Außerdem tragen die Übungen zur Verbesserung des Gleichgewichts bei, da sie zum Beispiel Blockaden und Verspannungen in der Halswirbelsäule lösen können, welche für das Gleichgewichtsorgan im Innenohr wichtig sind. Darüber hinaus wirken die Übungen stressabbauend – ein wichtiger Aspekt, da Stress häufig zu Ohrgeräuschen und anderen Hörproblemen führen kann. Mit gezielten Atem- und Entspannungsübungen wird der Körper in einen Ruhezustand versetzt, sodass Stress reduziert werden kann.

Nicht zuletzt dienen die Übungen auch der Vorbeugung von Hörproblemen. Durch regelmäßige Anwendung wird das Zusammenspiel zwischen den Ohren und anderen Körpersystemen verbessert. So fördern die Übungen insgesamt ein gesundes und entspanntes Hörsystem, indem sie sowohl physische als auch psychische Ursachen für Hörprobleme gezielt angehen​.

Ein letzter Tipp zum Schluss

sanego: Haben Sie zum Abschluss noch einen ultimativen Tipp für ein gesundes Gehör?

Daniel Niehaus: Ja, unser ultimativer Tipp für ein gesundes Gehör ist, das Gehör ganzheitlich zu betrachten und nicht nur als isoliertes Organ. Unser Hörsinn steht in enger Verbindung mit vielen anderen Körpersystemen und Mechanismen – von der Muskulatur im Kiefer- und Nackenbereich über die Durchblutung und Atmung bis hin zu unserem Stresslevel. Daher ist es entscheidend, nicht ausschließlich auf den Lärmschutz zu achten, sondern das Gehör im Kontext des gesamten Körpers zu pflegen.

Ein weiterer, total unterschätzter Hinweis in der ganzheitlichen Betrachtung des Gehörs ist der rechtzeitige Einsatz eines Hörgeräts. Viele Menschen zögern, ein Hörgerät zu benutzen, obwohl der Hörverlust schon fortgeschritten ist. Doch ein Hörgerät frühzeitig zu verwenden, kann das Gehirn dabei unterstützen, weiterhin aktiv auf akustische Reize zu reagieren, und verhindert, dass das Hören weiter nachlässt. Wer nämlich zu lange wartet, riskiert, dass das Gehirn die Fähigkeit verliert, bestimmte Töne zu verarbeiten, was auch das Verständnis von Sprache erschweren kann.

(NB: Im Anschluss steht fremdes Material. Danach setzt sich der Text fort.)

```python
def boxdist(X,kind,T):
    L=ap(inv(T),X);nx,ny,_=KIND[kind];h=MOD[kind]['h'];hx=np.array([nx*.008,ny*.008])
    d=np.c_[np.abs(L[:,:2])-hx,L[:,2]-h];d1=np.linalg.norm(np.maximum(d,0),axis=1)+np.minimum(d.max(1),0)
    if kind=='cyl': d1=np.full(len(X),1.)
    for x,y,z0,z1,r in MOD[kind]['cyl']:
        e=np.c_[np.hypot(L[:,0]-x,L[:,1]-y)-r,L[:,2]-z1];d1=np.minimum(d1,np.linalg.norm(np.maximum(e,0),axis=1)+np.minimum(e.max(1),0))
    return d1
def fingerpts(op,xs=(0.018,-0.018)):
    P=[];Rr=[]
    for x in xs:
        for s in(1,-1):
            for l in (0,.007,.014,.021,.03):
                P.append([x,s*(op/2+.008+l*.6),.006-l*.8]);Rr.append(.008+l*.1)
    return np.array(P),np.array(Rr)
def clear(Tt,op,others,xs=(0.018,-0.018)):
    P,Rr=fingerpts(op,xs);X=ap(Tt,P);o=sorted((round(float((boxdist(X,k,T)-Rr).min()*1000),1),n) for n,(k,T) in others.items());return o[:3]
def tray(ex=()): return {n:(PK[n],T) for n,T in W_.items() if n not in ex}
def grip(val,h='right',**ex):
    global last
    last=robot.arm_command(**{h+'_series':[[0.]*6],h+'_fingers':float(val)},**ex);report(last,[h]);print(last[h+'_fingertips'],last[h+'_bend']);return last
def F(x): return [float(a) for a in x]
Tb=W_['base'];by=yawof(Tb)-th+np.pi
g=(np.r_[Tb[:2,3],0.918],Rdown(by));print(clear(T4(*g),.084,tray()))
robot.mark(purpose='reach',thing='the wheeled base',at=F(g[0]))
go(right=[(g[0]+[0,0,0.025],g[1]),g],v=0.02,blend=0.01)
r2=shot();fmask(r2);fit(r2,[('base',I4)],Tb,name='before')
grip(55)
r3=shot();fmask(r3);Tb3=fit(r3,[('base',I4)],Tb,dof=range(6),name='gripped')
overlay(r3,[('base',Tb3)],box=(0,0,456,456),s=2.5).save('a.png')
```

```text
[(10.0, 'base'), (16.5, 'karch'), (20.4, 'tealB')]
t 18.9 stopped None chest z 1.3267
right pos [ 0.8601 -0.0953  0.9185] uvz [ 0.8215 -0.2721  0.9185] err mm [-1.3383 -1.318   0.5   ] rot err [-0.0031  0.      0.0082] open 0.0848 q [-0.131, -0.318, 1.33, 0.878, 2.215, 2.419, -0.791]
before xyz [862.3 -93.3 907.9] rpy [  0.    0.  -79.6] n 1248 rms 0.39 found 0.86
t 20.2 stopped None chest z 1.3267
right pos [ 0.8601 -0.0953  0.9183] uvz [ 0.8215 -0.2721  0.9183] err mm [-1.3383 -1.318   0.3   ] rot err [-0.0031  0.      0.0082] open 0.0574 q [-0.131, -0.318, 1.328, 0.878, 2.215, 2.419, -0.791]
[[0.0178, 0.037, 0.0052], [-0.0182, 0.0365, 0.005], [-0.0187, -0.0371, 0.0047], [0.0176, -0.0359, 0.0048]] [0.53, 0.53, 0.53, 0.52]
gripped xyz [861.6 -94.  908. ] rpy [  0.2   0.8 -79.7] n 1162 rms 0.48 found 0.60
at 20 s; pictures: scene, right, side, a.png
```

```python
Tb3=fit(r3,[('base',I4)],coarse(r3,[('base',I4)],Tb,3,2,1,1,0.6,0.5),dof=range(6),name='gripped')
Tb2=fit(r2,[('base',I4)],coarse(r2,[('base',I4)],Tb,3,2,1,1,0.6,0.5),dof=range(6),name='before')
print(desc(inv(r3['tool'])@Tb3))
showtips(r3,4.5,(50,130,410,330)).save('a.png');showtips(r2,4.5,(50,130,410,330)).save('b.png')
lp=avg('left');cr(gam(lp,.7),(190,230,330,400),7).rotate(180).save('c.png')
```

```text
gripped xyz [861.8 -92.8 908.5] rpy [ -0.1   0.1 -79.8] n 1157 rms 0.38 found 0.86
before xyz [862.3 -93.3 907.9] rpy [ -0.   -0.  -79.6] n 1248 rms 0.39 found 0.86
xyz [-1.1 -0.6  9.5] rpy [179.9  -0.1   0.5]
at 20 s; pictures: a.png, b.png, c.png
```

Ein Hörgerät ist also kein Zeichen von Schwäche, sondern ein wichtiger Schritt, um die Lebensqualität und geistige Gesundheit zu erhalten. Kombiniert mit einem ganzheitlichen Ansatz, der auf Entspannung, Bewegung, gesunde Ernährung und Stressmanagement setzt, kann es wesentlich dazu beitragen, das Gehör langfristig zu schützen und zu verbessern​.